Now sit down, breathe in and out deeply and concentrate exclusively on the music. Observe what the music does to you and what sensations it triggers in you. You might even learn something about yourself! In any case, you will become more relaxed and collected during the song.
5) Visualization: The Meditation to Let Go
Would you like to take some time out or would you prefer to go on a trip? With the conscious visualization of a place of power, you can travel in your mind without moving from the spot. Thanks to this meditation exercise, you can withdraw wherever you are to let go and recharge your batteries.
How it works
Imagine a specific place where you can feel good and gain strength. Whether the site is real or only exists in your imagination is irrelevant! Let your imagination run wild and travel to a beach, a lakeside, a clearing or even to a cosy library.

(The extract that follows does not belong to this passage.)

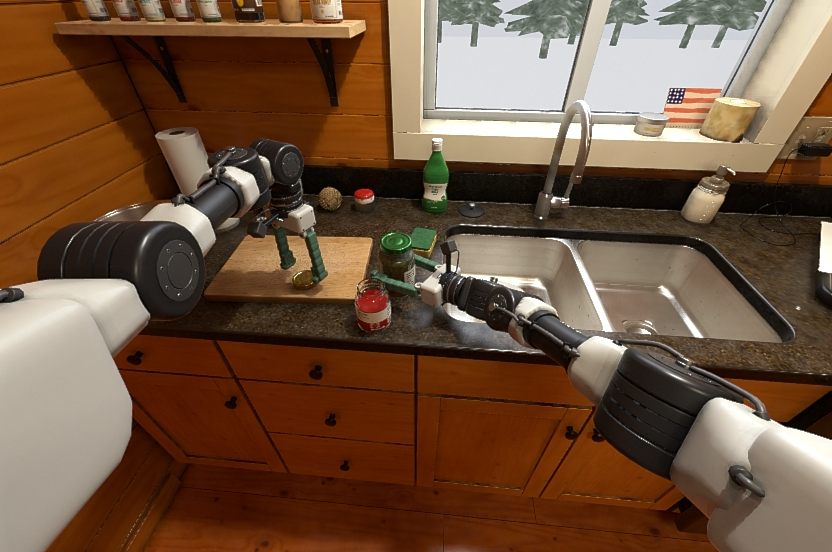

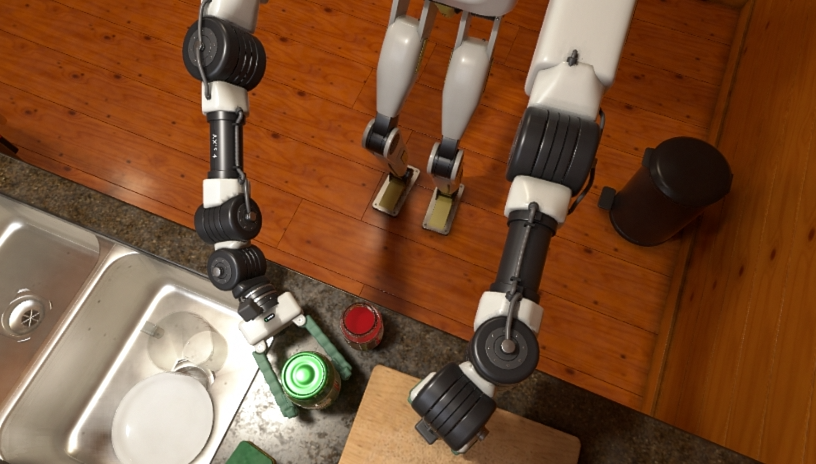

Now perceive as many details of the place as possible. What sounds can be heard there? What does it smell like there? Pay attention to your breathing and feel how you are being supplied with new life energy.
When you feel strengthened and calmed, you can leave the place gently. The more precisely you imagine the place, the more effective the meditation exercise will be. In this way, you have your place of power to which you can return anytime and anywhere.
6) Grounding: Finding the Centre Again With Meditation
If you feel that everything is growing over your head and you are looking for inner stability, you should try grounding meditation. In this way, you can bring your body and mind back into harmony and draw new energy for everyday life.
How it works
Sit down or lie on your back. Now imagine that roots are growing from your feet or back. The roots slowly penetrate the soil below you and grow over several levels until they find fertile soil.
Now anchor yourself firmly to the ground and feel the power of the earth flowing through your body via the roots. Observe how you gradually absorb more energy and become calmer at the same time. Finally, the roots leave the ground and slowly return to your body – but the power of the earth remains with you
All these meditation techniques are perfect for beginners. And now it’s time to try them out! You are sure to find a meditation technique that suits you and makes you feel comfortable. If you take enough time and are patient with yourself, you will be able to make a good start!